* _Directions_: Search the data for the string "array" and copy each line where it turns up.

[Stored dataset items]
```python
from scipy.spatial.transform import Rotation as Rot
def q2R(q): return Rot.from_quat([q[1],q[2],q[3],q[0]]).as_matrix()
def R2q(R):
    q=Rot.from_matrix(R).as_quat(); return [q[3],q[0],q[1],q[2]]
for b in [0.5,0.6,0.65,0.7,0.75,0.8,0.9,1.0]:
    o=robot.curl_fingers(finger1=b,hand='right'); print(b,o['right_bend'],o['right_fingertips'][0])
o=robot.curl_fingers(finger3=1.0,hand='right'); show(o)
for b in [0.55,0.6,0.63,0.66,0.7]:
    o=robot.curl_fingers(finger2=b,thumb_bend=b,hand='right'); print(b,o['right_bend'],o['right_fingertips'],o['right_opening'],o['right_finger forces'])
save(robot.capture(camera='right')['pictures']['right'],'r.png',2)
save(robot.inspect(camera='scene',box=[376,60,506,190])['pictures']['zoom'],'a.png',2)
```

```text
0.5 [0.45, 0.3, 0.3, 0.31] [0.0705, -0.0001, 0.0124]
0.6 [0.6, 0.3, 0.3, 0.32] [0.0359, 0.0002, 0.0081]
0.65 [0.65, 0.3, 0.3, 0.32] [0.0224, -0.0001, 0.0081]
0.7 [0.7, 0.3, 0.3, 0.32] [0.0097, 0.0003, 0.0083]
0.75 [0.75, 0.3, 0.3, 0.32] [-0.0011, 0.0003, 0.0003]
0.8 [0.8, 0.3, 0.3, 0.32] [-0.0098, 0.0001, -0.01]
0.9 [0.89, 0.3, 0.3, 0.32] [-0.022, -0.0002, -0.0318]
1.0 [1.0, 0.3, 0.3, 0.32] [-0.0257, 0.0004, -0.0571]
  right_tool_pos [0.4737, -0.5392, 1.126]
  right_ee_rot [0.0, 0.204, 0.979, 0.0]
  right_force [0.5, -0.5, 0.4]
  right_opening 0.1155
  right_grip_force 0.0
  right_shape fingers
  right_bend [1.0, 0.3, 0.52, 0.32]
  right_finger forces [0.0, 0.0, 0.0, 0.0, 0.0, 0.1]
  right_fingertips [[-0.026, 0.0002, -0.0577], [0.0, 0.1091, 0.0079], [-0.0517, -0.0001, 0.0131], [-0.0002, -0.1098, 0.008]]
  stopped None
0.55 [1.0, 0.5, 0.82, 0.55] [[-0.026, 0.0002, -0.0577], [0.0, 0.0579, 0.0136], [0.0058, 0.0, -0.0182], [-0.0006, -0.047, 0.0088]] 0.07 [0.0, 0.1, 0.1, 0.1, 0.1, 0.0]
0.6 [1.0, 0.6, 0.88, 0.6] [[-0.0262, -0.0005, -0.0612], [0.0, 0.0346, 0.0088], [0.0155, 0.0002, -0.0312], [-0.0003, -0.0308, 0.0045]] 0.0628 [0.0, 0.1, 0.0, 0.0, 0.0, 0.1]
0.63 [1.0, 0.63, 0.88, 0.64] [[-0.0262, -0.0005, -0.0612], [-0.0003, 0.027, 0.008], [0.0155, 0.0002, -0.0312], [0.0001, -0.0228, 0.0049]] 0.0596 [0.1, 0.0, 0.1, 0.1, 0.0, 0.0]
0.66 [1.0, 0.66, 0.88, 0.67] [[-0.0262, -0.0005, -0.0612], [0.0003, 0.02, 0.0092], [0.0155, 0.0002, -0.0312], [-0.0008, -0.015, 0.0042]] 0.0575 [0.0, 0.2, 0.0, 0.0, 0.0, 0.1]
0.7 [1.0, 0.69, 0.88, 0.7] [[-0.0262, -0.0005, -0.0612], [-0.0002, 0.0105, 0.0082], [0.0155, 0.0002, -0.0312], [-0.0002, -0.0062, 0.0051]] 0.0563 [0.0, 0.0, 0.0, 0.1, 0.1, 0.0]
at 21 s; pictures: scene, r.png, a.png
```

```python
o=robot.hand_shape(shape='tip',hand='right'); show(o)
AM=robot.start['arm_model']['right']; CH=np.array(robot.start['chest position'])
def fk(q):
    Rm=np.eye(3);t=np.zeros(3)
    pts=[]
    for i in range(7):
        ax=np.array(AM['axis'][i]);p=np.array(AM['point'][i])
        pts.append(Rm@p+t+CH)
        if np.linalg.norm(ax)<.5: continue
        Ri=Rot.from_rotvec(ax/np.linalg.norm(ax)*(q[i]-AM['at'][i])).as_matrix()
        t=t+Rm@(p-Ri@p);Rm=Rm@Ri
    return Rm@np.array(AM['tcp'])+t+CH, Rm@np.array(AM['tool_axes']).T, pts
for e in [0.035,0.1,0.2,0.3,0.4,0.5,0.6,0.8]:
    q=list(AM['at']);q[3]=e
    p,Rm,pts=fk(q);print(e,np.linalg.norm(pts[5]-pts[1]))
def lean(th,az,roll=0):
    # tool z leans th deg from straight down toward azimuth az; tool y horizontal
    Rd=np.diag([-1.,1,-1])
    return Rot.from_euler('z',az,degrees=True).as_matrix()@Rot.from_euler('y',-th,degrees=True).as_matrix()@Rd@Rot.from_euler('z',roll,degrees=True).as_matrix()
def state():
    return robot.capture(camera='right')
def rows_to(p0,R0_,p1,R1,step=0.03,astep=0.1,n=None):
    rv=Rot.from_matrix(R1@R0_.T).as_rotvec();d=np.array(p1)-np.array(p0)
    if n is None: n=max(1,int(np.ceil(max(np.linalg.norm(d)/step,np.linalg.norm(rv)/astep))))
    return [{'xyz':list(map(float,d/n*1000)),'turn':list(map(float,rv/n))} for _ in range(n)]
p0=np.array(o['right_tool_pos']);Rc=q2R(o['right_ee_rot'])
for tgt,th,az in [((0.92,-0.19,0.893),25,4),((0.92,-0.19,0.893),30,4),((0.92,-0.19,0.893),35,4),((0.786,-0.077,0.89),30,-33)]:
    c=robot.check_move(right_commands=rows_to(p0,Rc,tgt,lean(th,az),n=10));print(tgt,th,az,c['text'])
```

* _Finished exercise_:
AM=robot.start['arm_model']['right']; CH=np.array(robot.start['chest position'])
        ax=np.array(AM['axis'][i]);p=np.array(AM['point'][i])
    return Rm@np.array(AM['tcp'])+t+CH, Rm@np.array(AM['tool_axes']).T, pts
    rv=Rot.from_matrix(R1@R0_.T).as_rotvec();d=np.array(p1)-np.array(p0)
p0=np.array(o['right_tool_pos']);Rc=q2R(o['right_ee_rot'])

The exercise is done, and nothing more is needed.